Fiscal consolidation in 2012/13 is one of the more challenging tasks facing the government, say economists. The fiscal deficit target for the year is 4.1 per cent. According to Rohini Malkani, economist with Citi, pressure points for fiscal 2012/13 include: Right to Food and the losses incurred by state electricity boards. This is likely to result in a deficit in the 5.5 to 5.8 per cent range," says Malkani.
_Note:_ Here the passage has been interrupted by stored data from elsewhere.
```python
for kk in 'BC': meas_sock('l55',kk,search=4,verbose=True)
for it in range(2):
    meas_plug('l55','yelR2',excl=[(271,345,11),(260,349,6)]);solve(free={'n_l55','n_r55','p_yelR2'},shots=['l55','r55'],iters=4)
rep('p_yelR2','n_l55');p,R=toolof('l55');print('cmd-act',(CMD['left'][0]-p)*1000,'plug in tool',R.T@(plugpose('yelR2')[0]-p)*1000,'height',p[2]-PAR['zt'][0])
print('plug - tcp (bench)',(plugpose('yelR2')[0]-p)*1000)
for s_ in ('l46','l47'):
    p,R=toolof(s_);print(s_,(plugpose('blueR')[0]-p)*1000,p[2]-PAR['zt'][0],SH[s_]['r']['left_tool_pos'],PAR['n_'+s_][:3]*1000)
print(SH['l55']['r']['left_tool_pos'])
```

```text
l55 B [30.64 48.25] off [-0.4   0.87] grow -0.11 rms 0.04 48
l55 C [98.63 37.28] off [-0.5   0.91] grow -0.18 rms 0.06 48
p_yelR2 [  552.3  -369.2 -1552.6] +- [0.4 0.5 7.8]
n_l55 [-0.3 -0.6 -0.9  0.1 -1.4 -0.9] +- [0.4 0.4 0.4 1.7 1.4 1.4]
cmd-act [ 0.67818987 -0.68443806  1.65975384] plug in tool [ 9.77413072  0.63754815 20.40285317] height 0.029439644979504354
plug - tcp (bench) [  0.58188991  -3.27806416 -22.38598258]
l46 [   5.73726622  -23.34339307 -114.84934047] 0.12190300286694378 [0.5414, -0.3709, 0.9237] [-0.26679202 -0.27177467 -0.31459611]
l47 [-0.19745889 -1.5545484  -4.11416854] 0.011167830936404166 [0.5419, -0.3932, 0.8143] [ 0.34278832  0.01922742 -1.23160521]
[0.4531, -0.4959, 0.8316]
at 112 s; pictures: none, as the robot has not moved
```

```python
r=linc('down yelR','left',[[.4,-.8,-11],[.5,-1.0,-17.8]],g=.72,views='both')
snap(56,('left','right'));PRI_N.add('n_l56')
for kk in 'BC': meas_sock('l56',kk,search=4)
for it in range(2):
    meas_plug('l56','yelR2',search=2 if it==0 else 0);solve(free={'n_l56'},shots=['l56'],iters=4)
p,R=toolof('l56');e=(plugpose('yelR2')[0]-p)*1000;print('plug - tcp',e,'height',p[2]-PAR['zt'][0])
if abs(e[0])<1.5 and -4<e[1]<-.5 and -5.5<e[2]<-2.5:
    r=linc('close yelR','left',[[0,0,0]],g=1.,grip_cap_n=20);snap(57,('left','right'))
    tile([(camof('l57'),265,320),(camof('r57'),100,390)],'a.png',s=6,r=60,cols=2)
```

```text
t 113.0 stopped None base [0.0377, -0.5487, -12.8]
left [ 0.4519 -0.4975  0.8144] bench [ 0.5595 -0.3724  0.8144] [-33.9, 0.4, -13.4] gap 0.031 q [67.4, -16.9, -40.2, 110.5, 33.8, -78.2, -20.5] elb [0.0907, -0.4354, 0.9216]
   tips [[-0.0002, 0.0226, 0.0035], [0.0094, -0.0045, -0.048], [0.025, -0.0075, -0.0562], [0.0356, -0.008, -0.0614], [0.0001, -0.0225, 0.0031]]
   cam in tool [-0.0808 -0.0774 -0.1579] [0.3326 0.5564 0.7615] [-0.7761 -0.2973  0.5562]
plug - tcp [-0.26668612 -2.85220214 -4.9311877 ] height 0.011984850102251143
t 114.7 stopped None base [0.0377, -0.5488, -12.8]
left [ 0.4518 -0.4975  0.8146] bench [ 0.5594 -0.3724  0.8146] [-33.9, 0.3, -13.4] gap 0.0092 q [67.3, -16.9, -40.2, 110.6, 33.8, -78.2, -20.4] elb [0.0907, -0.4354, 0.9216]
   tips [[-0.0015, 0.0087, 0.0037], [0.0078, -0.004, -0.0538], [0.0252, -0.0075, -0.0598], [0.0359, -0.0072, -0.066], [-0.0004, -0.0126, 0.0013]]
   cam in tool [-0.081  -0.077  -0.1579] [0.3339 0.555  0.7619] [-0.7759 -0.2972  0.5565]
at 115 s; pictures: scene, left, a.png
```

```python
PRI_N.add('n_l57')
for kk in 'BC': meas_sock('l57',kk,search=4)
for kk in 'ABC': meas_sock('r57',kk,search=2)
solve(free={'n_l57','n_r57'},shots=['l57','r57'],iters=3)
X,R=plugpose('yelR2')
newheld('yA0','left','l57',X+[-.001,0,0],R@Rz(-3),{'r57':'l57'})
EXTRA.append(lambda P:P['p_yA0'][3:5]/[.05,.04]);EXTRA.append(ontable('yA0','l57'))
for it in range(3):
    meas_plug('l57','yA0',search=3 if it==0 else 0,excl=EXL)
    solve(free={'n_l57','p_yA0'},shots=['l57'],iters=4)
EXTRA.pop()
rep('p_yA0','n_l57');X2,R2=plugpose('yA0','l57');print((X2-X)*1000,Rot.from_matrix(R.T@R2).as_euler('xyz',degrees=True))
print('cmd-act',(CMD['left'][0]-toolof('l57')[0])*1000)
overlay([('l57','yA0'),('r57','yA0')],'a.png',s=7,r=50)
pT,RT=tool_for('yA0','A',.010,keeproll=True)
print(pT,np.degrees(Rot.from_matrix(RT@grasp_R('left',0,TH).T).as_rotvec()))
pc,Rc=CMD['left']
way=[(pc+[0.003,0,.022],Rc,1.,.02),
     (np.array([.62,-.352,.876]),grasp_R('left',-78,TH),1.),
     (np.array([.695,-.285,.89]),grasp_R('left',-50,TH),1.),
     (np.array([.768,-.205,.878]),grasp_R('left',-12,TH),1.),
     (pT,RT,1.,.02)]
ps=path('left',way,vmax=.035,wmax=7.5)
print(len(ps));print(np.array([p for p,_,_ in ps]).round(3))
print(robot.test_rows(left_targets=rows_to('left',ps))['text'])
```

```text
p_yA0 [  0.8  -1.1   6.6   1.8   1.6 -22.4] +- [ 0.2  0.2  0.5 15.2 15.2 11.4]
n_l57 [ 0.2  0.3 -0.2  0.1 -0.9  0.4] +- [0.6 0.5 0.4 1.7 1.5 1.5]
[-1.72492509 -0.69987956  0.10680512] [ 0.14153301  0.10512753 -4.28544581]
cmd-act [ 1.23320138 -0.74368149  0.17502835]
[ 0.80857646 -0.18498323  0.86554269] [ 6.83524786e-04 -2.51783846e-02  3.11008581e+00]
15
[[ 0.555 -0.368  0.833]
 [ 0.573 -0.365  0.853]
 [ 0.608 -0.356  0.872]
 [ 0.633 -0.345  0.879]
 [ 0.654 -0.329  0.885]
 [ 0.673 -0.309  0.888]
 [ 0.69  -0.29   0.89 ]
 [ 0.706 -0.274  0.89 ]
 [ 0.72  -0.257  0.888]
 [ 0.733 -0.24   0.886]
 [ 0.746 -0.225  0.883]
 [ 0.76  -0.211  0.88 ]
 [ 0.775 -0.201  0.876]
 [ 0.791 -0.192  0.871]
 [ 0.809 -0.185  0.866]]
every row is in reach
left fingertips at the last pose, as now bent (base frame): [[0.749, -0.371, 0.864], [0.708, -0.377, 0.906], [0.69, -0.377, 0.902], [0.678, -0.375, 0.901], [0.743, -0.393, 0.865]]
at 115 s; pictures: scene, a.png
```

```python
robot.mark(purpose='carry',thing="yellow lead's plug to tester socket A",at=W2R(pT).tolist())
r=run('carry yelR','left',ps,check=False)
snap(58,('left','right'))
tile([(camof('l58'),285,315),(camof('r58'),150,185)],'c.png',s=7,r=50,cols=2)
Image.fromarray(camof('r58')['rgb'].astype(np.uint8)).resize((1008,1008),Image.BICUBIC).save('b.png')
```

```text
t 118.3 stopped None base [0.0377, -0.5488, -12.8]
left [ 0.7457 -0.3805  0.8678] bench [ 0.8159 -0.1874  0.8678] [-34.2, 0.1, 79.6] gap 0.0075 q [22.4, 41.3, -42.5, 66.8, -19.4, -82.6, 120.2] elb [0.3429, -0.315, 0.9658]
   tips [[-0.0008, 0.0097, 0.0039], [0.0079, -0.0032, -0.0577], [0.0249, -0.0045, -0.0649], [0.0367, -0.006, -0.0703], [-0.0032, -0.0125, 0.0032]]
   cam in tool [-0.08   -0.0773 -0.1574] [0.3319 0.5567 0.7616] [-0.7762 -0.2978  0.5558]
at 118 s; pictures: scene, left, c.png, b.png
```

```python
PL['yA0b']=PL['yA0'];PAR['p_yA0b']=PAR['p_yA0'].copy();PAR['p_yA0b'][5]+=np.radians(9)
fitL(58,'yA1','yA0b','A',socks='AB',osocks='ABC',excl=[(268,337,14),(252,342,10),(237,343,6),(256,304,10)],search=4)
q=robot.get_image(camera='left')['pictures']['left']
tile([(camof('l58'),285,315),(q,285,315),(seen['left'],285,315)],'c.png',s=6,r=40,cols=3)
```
"If there are signals that the government is not tough on fiscal consolidation, there will be adverse effects on financial markets, and therefore, on investments," says Mundle. On the revenue front, the government could look at reviving its disinvestment agenda. The 2G spectrum auction could be another bonanza. But with the current policy uncertainty, nobody is willing to hazard a guess on how that will go.

Also, a lot of potential revenue is lost through tax exemptions. A rough estimate puts this at six per cent of GDP, nearly double of India's subsidy bill. Capping tax exemptions could shave about half a percentage point from the ballooning fiscal deficit.

Expanding the service tax net by taxing all services except a few in a negative list could raise revenues and bring the deficit down by another half percentage point.

The outlook appears gloomy, but there is some positive talk. "I continue to be very optimistic about the future, because domestic demand will continue to rise," says Yashwant Sinha, a Bharatiya Janata Party leader and former finance minister.

Prathap Reddy, who runs the Apollo Group, a large hospital chain, is also hopeful. "It is encouraging that the prime minister has committed to address issues like power shortage. We might not jump to nine per cent growth but we will stop the decline." The Budget will go a long way in determining if the decline is actually arrested or not.